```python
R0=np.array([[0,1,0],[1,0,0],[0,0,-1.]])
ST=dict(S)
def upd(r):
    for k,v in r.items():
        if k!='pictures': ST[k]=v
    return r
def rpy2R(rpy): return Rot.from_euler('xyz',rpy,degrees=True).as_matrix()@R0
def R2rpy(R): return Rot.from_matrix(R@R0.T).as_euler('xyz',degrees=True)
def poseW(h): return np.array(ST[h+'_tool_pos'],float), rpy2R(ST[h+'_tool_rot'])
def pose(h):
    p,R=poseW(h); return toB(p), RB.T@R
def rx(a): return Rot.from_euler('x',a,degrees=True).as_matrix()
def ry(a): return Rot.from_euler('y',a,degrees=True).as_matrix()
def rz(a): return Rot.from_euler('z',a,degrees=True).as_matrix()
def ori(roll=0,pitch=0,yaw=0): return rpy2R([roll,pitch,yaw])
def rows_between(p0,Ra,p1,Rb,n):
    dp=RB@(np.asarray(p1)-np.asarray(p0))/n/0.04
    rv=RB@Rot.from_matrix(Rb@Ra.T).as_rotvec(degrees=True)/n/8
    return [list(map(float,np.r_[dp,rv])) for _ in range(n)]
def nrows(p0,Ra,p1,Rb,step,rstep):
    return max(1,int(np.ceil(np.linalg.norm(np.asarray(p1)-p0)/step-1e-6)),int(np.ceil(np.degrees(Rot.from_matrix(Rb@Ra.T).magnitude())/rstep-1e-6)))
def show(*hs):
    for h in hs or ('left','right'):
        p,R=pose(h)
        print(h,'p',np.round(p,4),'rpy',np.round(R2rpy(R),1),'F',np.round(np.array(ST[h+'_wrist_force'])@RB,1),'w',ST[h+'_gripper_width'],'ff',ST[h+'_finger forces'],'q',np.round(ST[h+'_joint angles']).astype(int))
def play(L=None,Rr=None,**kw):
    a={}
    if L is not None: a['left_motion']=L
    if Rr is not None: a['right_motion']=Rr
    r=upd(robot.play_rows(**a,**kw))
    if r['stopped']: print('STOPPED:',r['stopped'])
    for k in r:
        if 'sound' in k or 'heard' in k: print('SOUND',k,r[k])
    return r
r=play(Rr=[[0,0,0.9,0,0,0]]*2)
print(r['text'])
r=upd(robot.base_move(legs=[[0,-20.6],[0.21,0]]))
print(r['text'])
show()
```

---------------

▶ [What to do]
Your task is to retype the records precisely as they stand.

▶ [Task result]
```python
R0=np.array([[0,1,0],[1,0,0],[0,0,-1.]])
ST=dict(S)
def upd(r):
    for k,v in r.items():
        if k!='pictures': ST[k]=v
    return r
def rpy2R(rpy): return Rot.from_euler('xyz',rpy,degrees=True).as_matrix()@R0
def R2rpy(R): return Rot.from_matrix(R@R0.T).as_euler('xyz',degrees=True)
def poseW(h): return np.array(ST[h+'_tool_pos'],float), rpy2R(ST[h+'_tool_rot'])
def pose(h):
    p,R=poseW(h); return toB(p), RB.T@R
def rx(a): return Rot.from_euler('x',a,degrees=True).as_matrix()
def ry(a): return Rot.from_euler('y',a,degrees=True).as_matrix()
def rz(a): return Rot.from_euler('z',a,degrees=True).as_matrix()
def ori(roll=0,pitch=0,yaw=0): return rpy2R([roll,pitch,yaw])
def rows_between(p0,Ra,p1,Rb,n):
    dp=RB@(np.asarray(p1)-np.asarray(p0))/n/0.04
    rv=RB@Rot.from_matrix(Rb@Ra.T).as_rotvec(degrees=True)/n/8
    return [list(map(float,np.r_[dp,rv])) for _ in range(n)]
def nrows(p0,Ra,p1,Rb,step,rstep):
    return max(1,int(np.ceil(np.linalg.norm(np.asarray(p1)-p0)/step-1e-6)),int(np.ceil(np.degrees(Rot.from_matrix(Rb@Ra.T).magnitude())/rstep-1e-6)))
def show(*hs):
    for h in hs or ('left','right'):
        p,R=pose(h)
        print(h,'p',np.round(p,4),'rpy',np.round(R2rpy(R),1),'F',np.round(np.array(ST[h+'_wrist_force'])@RB,1),'w',ST[h+'_gripper_width'],'ff',ST[h+'_finger forces'],'q',np.round(ST[h+'_joint angles']).astype(int))
def play(L=None,Rr=None,**kw):
    a={}
    if L is not None: a['left_motion']=L
    if Rr is not None: a['right_motion']=Rr
    r=upd(robot.play_rows(**a,**kw))
    if r['stopped']: print('STOPPED:',r['stopped'])
    for k in r:
        if 'sound' in k or 'heard' in k: print('SOUND',k,r[k])
    return r
r=play(Rr=[[0,0,0.9,0,0,0]]*2)
print(r['text'])
r=upd(robot.base_move(legs=[[0,-20.6],[0.21,0]]))
print(r['text'])
show()
```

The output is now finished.